The sense of dread that gripped investors in the run-up to the June quarter earnings seems to have been unfounded as the performance of corporate India, so far, shows.
The April-June period saw the Nifty lose nearly 10 percent of its value as a weak macroeconomic background led by soaring input costs had investors fearing a sharp deterioration in profitability and a downgrade to earnings estimate for 2022-23.
A quick glance at the earnings of Nifty50 companies which have announced their June quarter results shows that investors’ fears might have been overdone even though results have not been spectacular.
“Results have been far better than what people thought. Barring commodity companies, there has not been too big an impact on margins… companies have been able to pass on costs,” a Mumbai-based fund manager said on condition of anonymity.
In terms of beats and misses, it is a mixed bag but the optimists would be relieved to see that companies with estimate-beating earnings have not fallen off a cliff from the previous quarter when more than half of Nifty companies beat analysts' expectations.
Of the 31 companies part of the Nifty50 index that announced their earnings as of July 29, 14 managed to beat Bloomberg consensus estimate of their net profit, while 14 failed to meet the consensus view.
Leaders and laggards
The sector with most earnings beating estimates has been financial services, with ICICI Bank, Axis Bank, Bajaj Finance and HDFC Bank clocking higher profits than what the Street expected.
Information technology (IT) companies, however, saw the highest number of “misses” in the June quarter led by Infosys, Tata Consultancy Services and HCL Technologies.

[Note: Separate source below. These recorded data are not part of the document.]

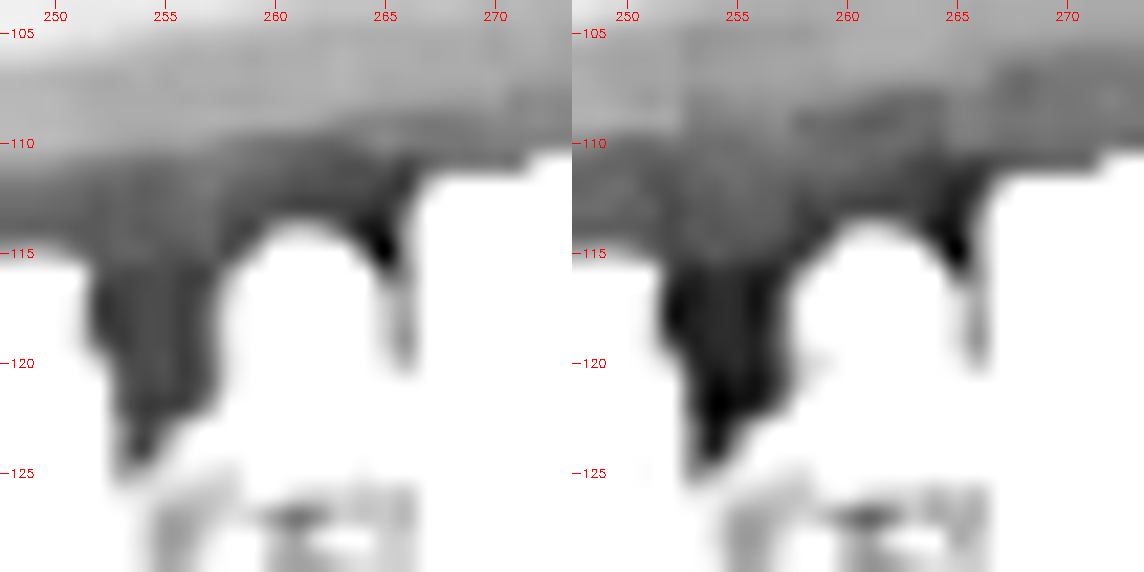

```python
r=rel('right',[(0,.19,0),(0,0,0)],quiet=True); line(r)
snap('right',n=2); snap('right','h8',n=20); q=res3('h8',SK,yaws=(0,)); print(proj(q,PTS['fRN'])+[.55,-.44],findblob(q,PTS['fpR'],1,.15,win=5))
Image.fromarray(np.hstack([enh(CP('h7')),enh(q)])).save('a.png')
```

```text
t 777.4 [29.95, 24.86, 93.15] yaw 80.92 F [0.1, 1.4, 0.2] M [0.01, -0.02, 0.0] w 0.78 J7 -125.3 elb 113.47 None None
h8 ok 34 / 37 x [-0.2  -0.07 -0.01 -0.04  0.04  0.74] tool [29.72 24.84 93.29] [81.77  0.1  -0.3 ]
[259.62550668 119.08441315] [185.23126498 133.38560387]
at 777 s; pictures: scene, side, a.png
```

High wage costs and cross-currency headwinds saw IT sector profits take a knock in the June quarter.
“[Tech] management commentaries in 1QFY23 have turned cautious, acknowledging a headwind from ongoing global macro-economic challenges, supply-side disruptions due to geopolitical tensions and supply-side issues,” Nomura Financial Advisory and Securities India said in a note.
The surprise package of the earnings, so far, has been Tata Steel. The company was expected to report weak earnings owing to the government’s move to curb exports and a decline in global steel prices. However, the Tata group company managed to sharply beat Street’s estimate driven by its European steel business.
What lies ahead?
If the resilience of the Nifty companies continues when the earnings season wraps up in another fortnight, money managers believe it may further fuel optimism among investors for the remainder of the year.
Benchmark indices have already surged nearly 10 percent in the past month and are on the verge of erasing losses for the calendar year.
According to a recent Moneycontrol survey, the majority of the fund managers expect corporate earnings to grow by 10-15 percent in 2022-23 and they also expect the second half of 2022 to be positive.
“We believe Q2 will be similar to Q1, however, second half results should be much better than the first half of FY23,” said Arpit Shah, director and co-fund manager at Care Portfolio Managers.